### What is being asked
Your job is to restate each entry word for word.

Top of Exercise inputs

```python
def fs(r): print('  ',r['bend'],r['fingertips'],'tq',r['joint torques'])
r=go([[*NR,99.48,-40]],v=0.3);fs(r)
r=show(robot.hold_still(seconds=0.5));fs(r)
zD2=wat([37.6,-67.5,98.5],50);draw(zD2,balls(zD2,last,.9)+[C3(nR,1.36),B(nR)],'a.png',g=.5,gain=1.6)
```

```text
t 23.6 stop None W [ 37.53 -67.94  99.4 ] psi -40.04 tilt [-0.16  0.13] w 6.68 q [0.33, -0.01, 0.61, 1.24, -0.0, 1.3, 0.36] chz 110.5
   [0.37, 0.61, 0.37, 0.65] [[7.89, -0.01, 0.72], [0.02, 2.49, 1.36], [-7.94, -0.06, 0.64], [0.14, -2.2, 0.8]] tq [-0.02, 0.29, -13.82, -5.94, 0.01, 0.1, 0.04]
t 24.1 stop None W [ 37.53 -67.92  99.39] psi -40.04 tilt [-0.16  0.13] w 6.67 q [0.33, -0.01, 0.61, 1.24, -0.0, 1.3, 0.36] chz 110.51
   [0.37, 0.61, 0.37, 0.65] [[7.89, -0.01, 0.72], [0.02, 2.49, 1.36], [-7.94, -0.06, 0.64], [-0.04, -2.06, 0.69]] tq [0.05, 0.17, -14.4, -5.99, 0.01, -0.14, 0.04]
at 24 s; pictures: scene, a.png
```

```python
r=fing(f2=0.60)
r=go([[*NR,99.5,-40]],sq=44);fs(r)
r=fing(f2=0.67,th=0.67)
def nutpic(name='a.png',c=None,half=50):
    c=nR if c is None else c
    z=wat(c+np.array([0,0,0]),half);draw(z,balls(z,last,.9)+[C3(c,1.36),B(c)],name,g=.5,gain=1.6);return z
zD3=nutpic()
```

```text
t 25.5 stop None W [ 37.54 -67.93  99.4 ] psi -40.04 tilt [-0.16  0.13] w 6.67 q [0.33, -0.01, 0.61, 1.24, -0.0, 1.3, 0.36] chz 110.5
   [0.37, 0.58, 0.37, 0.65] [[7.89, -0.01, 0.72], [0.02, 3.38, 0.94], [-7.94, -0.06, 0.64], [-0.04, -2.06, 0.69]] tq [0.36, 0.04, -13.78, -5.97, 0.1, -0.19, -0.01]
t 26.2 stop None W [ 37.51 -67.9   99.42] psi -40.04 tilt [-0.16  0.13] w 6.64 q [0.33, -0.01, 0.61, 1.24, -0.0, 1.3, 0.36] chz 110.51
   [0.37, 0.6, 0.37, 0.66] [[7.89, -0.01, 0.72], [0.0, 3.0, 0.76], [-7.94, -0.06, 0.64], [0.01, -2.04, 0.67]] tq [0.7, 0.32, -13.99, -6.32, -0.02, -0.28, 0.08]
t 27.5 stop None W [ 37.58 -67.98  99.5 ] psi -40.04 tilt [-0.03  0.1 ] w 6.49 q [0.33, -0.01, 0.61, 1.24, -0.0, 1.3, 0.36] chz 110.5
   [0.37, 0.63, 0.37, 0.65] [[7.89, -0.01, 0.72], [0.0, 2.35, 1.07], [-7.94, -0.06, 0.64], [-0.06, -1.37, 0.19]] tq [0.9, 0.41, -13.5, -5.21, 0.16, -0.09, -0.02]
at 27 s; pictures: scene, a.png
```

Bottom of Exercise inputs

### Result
```python
def fs(r): print('  ',r['bend'],r['fingertips'],'tq',r['joint torques'])
r=go([[*NR,99.48,-40]],v=0.3);fs(r)
r=show(robot.hold_still(seconds=0.5));fs(r)
zD2=wat([37.6,-67.5,98.5],50);draw(zD2,balls(zD2,last,.9)+[C3(nR,1.36),B(nR)],'a.png',g=.5,gain=1.6)
```

```text
t 23.6 stop None W [ 37.53 -67.94  99.4 ] psi -40.04 tilt [-0.16  0.13] w 6.68 q [0.33, -0.01, 0.61, 1.24, -0.0, 1.3, 0.36] chz 110.5
   [0.37, 0.61, 0.37, 0.65] [[7.89, -0.01, 0.72], [0.02, 2.49, 1.36], [-7.94, -0.06, 0.64], [0.14, -2.2, 0.8]] tq [-0.02, 0.29, -13.82, -5.94, 0.01, 0.1, 0.04]
t 24.1 stop None W [ 37.53 -67.92  99.39] psi -40.04 tilt [-0.16  0.13] w 6.67 q [0.33, -0.01, 0.61, 1.24, -0.0, 1.3, 0.36] chz 110.51
   [0.37, 0.61, 0.37, 0.65] [[7.89, -0.01, 0.72], [0.02, 2.49, 1.36], [-7.94, -0.06, 0.64], [-0.04, -2.06, 0.69]] tq [0.05, 0.17, -14.4, -5.99, 0.01, -0.14, 0.04]
at 24 s; pictures: scene, a.png
```

```python
r=fing(f2=0.60)
r=go([[*NR,99.5,-40]],sq=44);fs(r)
r=fing(f2=0.67,th=0.67)
def nutpic(name='a.png',c=None,half=50):
    c=nR if c is None else c
    z=wat(c+np.array([0,0,0]),half);draw(z,balls(z,last,.9)+[C3(c,1.36),B(c)],name,g=.5,gain=1.6);return z
zD3=nutpic()
```

```text
t 25.5 stop None W [ 37.54 -67.93  99.4 ] psi -40.04 tilt [-0.16  0.13] w 6.67 q [0.33, -0.01, 0.61, 1.24, -0.0, 1.3, 0.36] chz 110.5
   [0.37, 0.58, 0.37, 0.65] [[7.89, -0.01, 0.72], [0.02, 3.38, 0.94], [-7.94, -0.06, 0.64], [-0.04, -2.06, 0.69]] tq [0.36, 0.04, -13.78, -5.97, 0.1, -0.19, -0.01]
t 26.2 stop None W [ 37.51 -67.9   99.42] psi -40.04 tilt [-0.16  0.13] w 6.64 q [0.33, -0.01, 0.61, 1.24, -0.0, 1.3, 0.36] chz 110.51
   [0.37, 0.6, 0.37, 0.66] [[7.89, -0.01, 0.72], [0.0, 3.0, 0.76], [-7.94, -0.06, 0.64], [0.01, -2.04, 0.67]] tq [0.7, 0.32, -13.99, -6.32, -0.02, -0.28, 0.08]
t 27.5 stop None W [ 37.58 -67.98  99.5 ] psi -40.04 tilt [-0.03  0.1 ] w 6.49 q [0.33, -0.01, 0.61, 1.24, -0.0, 1.3, 0.36] chz 110.5
   [0.37, 0.63, 0.37, 0.65] [[7.89, -0.01, 0.72], [0.0, 2.35, 1.07], [-7.94, -0.06, 0.64], [-0.06, -1.37, 0.19]] tq [0.9, 0.41, -13.5, -5.21, 0.16, -0.09, -0.02]
at 27 s; pictures: scene, a.png
```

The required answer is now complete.